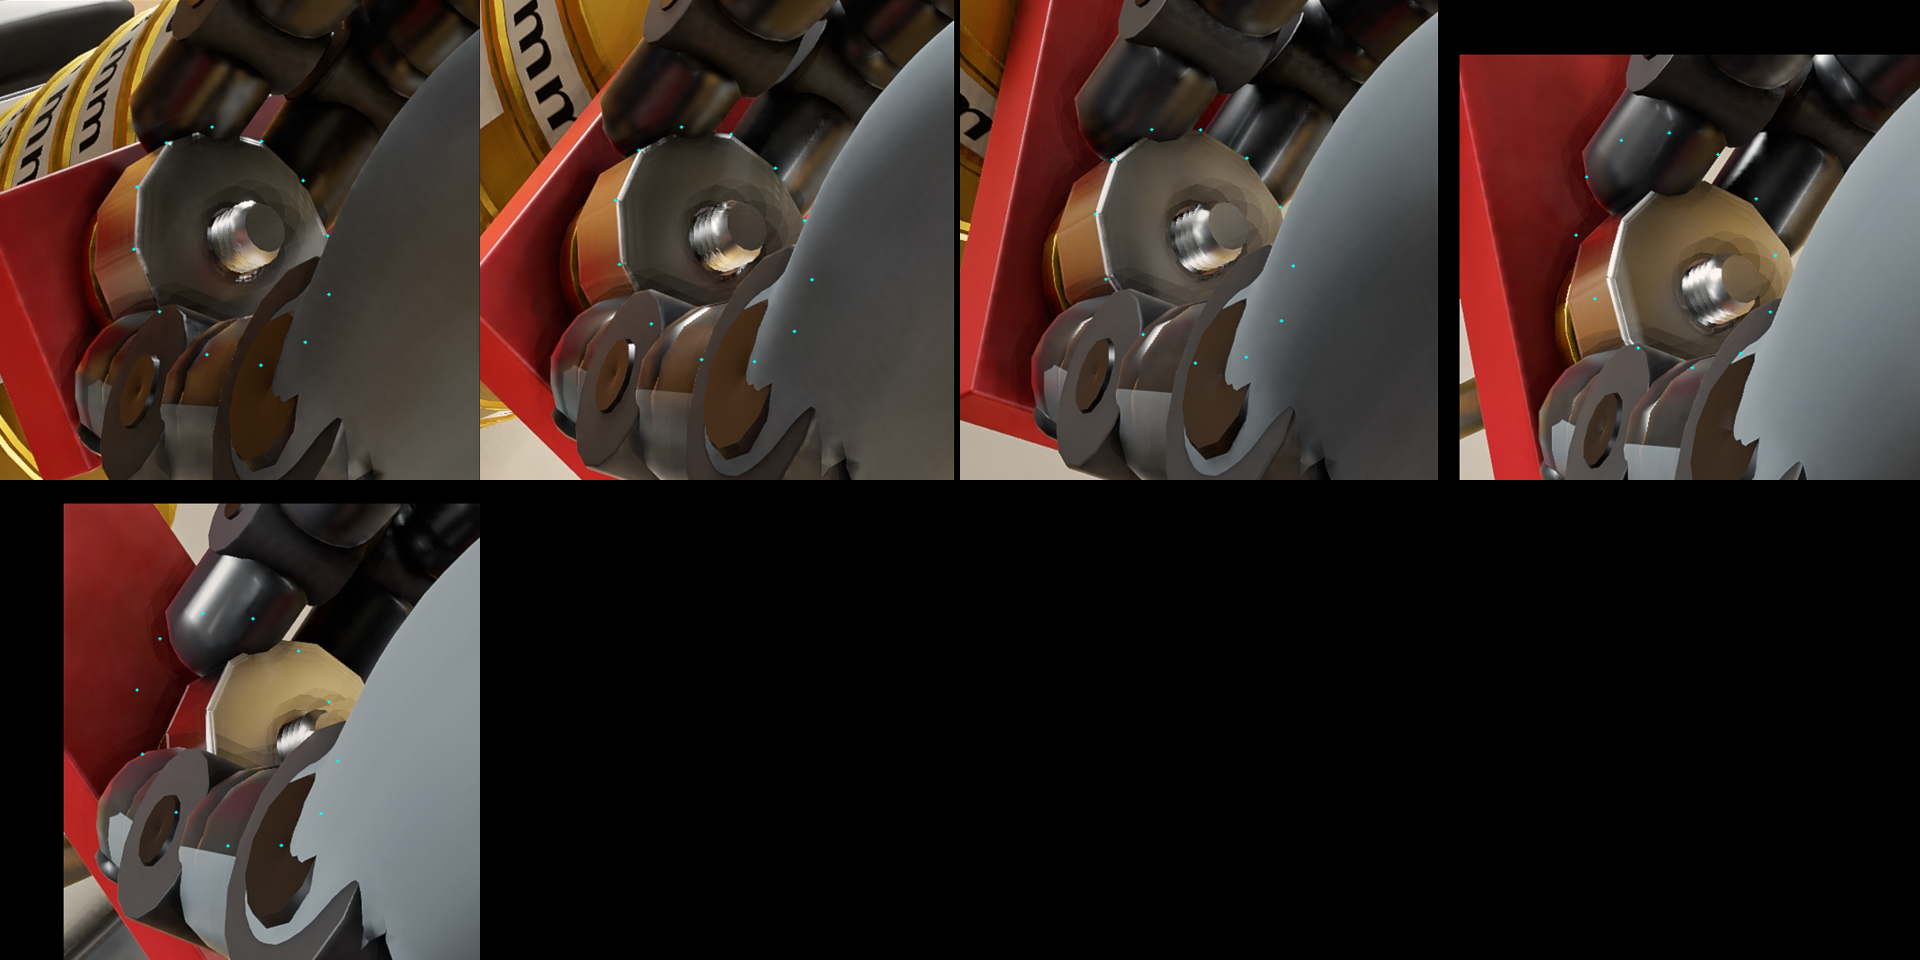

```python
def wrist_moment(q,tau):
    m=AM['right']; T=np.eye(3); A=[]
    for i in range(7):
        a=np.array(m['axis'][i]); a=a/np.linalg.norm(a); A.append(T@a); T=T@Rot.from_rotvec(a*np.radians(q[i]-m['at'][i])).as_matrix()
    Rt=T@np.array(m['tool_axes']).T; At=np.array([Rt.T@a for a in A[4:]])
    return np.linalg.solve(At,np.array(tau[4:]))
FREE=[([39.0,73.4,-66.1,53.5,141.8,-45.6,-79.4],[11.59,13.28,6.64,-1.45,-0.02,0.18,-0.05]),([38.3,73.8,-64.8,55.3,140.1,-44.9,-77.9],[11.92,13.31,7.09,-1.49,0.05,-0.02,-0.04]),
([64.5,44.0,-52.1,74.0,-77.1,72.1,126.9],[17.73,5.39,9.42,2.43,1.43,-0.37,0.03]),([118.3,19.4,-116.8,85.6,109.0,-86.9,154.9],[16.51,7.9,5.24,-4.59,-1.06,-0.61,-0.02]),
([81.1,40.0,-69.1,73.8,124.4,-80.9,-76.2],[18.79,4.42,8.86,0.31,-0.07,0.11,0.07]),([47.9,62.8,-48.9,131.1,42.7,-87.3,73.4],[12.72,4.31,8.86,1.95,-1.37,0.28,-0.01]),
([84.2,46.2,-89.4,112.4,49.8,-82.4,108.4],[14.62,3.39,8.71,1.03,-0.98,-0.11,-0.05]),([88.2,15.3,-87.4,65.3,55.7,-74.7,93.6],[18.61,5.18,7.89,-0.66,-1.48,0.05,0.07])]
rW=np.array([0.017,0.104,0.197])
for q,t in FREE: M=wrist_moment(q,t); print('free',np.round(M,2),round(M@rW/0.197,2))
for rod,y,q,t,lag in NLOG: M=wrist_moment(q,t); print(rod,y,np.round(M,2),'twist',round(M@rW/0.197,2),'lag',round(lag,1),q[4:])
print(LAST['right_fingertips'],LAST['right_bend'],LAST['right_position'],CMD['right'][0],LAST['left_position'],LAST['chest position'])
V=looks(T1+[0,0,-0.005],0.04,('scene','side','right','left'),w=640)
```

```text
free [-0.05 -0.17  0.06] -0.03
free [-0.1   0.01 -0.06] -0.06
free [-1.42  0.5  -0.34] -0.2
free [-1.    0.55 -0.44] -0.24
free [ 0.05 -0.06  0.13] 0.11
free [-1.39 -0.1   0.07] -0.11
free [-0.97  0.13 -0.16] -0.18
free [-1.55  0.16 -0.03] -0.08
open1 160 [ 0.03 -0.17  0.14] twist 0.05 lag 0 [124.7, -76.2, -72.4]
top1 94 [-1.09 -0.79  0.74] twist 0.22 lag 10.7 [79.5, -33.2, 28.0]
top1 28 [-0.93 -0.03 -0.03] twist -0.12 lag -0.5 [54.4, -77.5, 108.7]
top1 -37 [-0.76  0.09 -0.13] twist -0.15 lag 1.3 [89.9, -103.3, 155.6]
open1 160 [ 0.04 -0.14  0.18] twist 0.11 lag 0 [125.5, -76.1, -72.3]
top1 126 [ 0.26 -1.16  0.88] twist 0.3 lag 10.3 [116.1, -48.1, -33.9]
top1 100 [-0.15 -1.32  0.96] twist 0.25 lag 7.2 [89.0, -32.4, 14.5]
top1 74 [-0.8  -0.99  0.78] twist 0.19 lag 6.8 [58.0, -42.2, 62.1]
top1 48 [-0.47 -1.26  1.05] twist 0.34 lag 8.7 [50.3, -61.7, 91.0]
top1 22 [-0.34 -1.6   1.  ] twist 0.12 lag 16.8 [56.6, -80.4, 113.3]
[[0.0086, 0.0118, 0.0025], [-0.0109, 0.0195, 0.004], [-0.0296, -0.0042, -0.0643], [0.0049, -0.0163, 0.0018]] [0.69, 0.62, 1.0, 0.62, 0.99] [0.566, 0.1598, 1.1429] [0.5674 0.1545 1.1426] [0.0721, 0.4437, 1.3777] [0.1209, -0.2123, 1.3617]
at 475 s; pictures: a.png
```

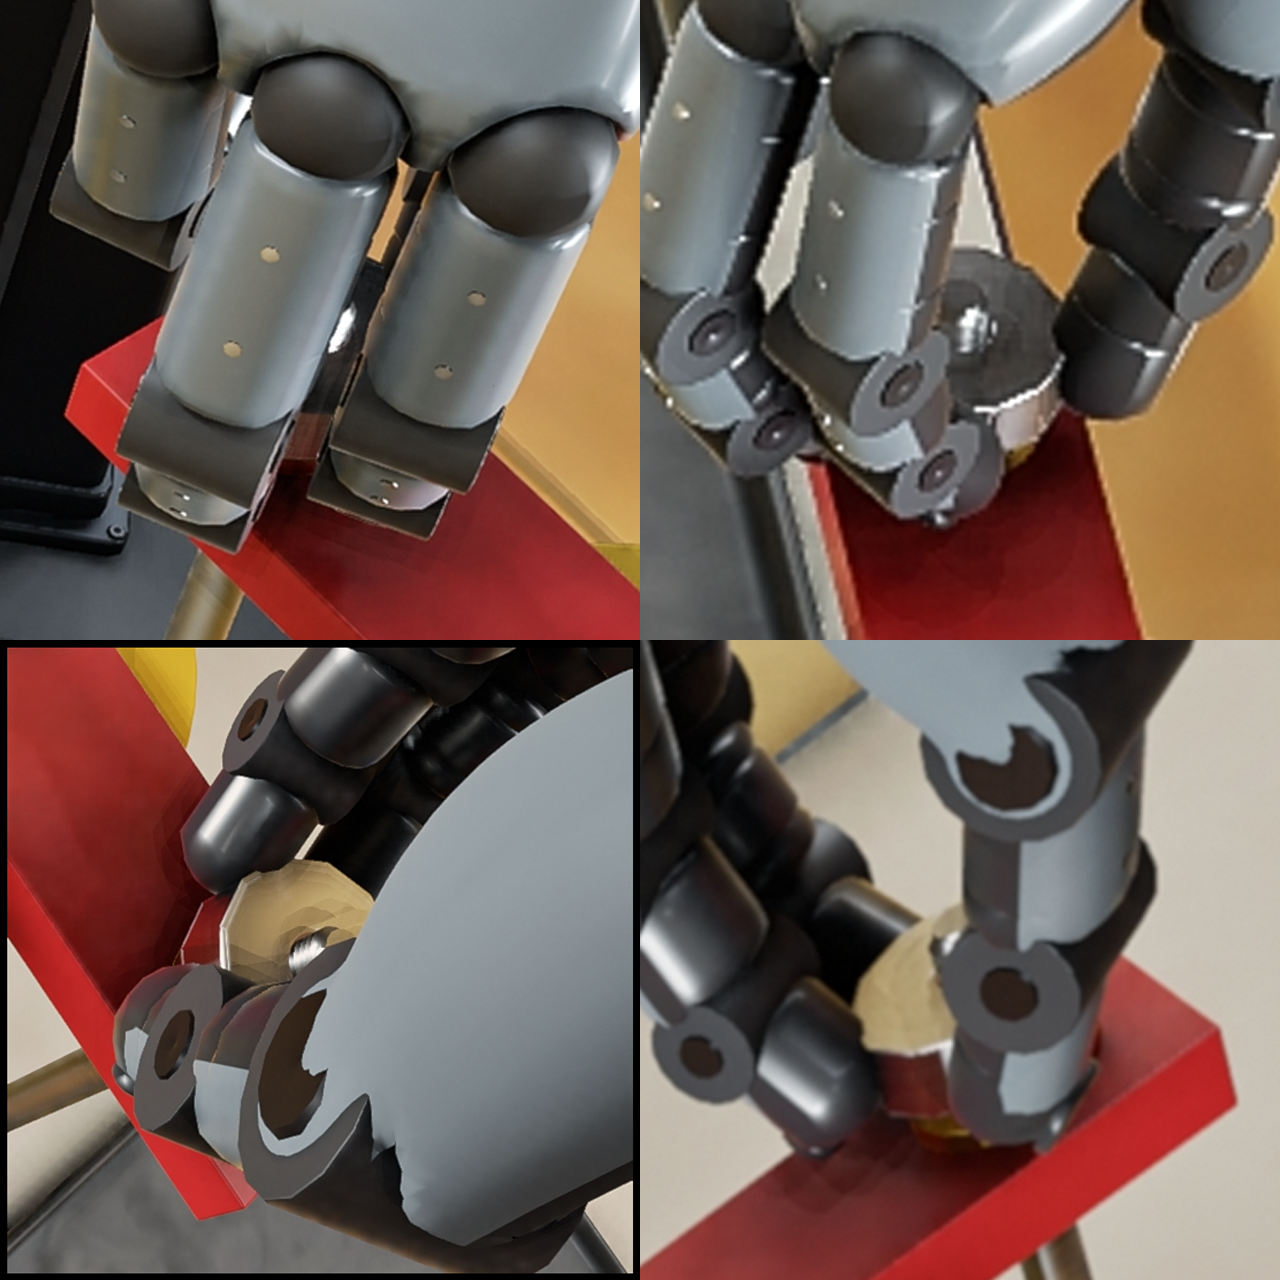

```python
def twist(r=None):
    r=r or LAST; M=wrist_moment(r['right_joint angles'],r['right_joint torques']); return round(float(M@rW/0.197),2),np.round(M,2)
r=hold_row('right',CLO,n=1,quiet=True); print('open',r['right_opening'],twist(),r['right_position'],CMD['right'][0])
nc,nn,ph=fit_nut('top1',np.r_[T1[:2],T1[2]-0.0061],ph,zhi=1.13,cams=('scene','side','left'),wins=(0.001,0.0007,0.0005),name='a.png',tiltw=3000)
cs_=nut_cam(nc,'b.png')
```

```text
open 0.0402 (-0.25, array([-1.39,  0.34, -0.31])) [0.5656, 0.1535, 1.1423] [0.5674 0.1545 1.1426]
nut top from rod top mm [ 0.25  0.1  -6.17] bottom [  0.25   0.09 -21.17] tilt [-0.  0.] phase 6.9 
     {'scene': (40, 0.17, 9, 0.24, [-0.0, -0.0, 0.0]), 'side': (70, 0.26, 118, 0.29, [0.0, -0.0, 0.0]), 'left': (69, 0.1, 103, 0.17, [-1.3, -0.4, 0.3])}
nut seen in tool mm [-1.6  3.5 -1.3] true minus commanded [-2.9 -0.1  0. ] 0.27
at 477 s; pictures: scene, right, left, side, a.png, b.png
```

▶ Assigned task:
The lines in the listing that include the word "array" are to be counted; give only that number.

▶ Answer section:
5